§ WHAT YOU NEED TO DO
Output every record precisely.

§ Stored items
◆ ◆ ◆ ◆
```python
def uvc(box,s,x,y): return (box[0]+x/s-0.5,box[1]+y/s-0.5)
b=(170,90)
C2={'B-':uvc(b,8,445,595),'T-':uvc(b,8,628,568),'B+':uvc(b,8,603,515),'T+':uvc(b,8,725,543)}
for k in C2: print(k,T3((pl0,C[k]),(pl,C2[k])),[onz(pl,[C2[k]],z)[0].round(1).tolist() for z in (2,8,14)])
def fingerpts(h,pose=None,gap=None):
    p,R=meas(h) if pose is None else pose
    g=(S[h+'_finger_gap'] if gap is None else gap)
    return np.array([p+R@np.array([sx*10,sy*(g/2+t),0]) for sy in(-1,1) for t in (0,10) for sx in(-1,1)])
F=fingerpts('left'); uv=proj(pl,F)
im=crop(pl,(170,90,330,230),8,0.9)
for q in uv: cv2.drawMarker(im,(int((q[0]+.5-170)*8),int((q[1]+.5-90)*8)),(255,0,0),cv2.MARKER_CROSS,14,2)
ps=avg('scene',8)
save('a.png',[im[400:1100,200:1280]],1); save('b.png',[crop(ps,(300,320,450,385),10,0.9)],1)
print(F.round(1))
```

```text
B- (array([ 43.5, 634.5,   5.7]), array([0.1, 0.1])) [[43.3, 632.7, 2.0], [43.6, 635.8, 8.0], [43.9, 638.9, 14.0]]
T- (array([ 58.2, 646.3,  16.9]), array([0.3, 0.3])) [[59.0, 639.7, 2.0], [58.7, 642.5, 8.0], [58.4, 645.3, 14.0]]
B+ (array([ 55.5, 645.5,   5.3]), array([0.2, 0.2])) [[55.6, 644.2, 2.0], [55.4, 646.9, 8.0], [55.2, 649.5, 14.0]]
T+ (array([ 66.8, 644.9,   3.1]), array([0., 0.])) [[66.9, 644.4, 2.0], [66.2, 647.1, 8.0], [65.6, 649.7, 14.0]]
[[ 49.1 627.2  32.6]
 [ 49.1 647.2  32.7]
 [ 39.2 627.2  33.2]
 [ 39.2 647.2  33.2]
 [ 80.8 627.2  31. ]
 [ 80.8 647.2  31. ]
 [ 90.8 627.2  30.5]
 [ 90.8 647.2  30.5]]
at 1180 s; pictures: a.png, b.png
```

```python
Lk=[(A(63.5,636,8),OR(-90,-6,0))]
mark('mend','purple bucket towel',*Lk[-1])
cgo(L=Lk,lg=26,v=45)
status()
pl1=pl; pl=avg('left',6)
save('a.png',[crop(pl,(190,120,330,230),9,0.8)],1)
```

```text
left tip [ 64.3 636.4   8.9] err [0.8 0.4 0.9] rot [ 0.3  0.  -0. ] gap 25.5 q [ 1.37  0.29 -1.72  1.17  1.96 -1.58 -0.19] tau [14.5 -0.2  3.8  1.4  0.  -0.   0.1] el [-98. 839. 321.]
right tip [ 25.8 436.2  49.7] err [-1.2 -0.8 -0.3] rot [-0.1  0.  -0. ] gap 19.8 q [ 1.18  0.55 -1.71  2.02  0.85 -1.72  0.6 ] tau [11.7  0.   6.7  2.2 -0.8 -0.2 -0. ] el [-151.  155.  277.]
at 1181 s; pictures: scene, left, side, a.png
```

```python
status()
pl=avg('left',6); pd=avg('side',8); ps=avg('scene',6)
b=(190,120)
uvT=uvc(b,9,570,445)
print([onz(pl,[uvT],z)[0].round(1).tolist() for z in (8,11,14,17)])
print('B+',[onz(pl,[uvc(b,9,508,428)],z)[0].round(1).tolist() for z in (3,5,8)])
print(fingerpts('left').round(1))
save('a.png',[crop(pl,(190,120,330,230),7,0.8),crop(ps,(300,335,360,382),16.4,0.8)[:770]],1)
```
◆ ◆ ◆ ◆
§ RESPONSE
```python
def uvc(box,s,x,y): return (box[0]+x/s-0.5,box[1]+y/s-0.5)
b=(170,90)
C2={'B-':uvc(b,8,445,595),'T-':uvc(b,8,628,568),'B+':uvc(b,8,603,515),'T+':uvc(b,8,725,543)}
for k in C2: print(k,T3((pl0,C[k]),(pl,C2[k])),[onz(pl,[C2[k]],z)[0].round(1).tolist() for z in (2,8,14)])
def fingerpts(h,pose=None,gap=None):
    p,R=meas(h) if pose is None else pose
    g=(S[h+'_finger_gap'] if gap is None else gap)
    return np.array([p+R@np.array([sx*10,sy*(g/2+t),0]) for sy in(-1,1) for t in (0,10) for sx in(-1,1)])
F=fingerpts('left'); uv=proj(pl,F)
im=crop(pl,(170,90,330,230),8,0.9)
for q in uv: cv2.drawMarker(im,(int((q[0]+.5-170)*8),int((q[1]+.5-90)*8)),(255,0,0),cv2.MARKER_CROSS,14,2)
ps=avg('scene',8)
save('a.png',[im[400:1100,200:1280]],1); save('b.png',[crop(ps,(300,320,450,385),10,0.9)],1)
print(F.round(1))
```

```text
B- (array([ 43.5, 634.5,   5.7]), array([0.1, 0.1])) [[43.3, 632.7, 2.0], [43.6, 635.8, 8.0], [43.9, 638.9, 14.0]]
T- (array([ 58.2, 646.3,  16.9]), array([0.3, 0.3])) [[59.0, 639.7, 2.0], [58.7, 642.5, 8.0], [58.4, 645.3, 14.0]]
B+ (array([ 55.5, 645.5,   5.3]), array([0.2, 0.2])) [[55.6, 644.2, 2.0], [55.4, 646.9, 8.0], [55.2, 649.5, 14.0]]
T+ (array([ 66.8, 644.9,   3.1]), array([0., 0.])) [[66.9, 644.4, 2.0], [66.2, 647.1, 8.0], [65.6, 649.7, 14.0]]
[[ 49.1 627.2  32.6]
 [ 49.1 647.2  32.7]
 [ 39.2 627.2  33.2]
 [ 39.2 647.2  33.2]
 [ 80.8 627.2  31. ]
 [ 80.8 647.2  31. ]
 [ 90.8 627.2  30.5]
 [ 90.8 647.2  30.5]]
at 1180 s; pictures: a.png, b.png
```

```python
Lk=[(A(63.5,636,8),OR(-90,-6,0))]
mark('mend','purple bucket towel',*Lk[-1])
cgo(L=Lk,lg=26,v=45)
status()
pl1=pl; pl=avg('left',6)
save('a.png',[crop(pl,(190,120,330,230),9,0.8)],1)
```

```text
left tip [ 64.3 636.4   8.9] err [0.8 0.4 0.9] rot [ 0.3  0.  -0. ] gap 25.5 q [ 1.37  0.29 -1.72  1.17  1.96 -1.58 -0.19] tau [14.5 -0.2  3.8  1.4  0.  -0.   0.1] el [-98. 839. 321.]
right tip [ 25.8 436.2  49.7] err [-1.2 -0.8 -0.3] rot [-0.1  0.  -0. ] gap 19.8 q [ 1.18  0.55 -1.71  2.02  0.85 -1.72  0.6 ] tau [11.7  0.   6.7  2.2 -0.8 -0.2 -0. ] el [-151.  155.  277.]
at 1181 s; pictures: scene, left, side, a.png
```

```python
status()
pl=avg('left',6); pd=avg('side',8); ps=avg('scene',6)
b=(190,120)
uvT=uvc(b,9,570,445)
print([onz(pl,[uvT],z)[0].round(1).tolist() for z in (8,11,14,17)])
print('B+',[onz(pl,[uvc(b,9,508,428)],z)[0].round(1).tolist() for z in (3,5,8)])
print(fingerpts('left').round(1))
save('a.png',[crop(pl,(190,120,330,230),7,0.8),crop(ps,(300,335,360,382),16.4,0.8)[:770]],1)
```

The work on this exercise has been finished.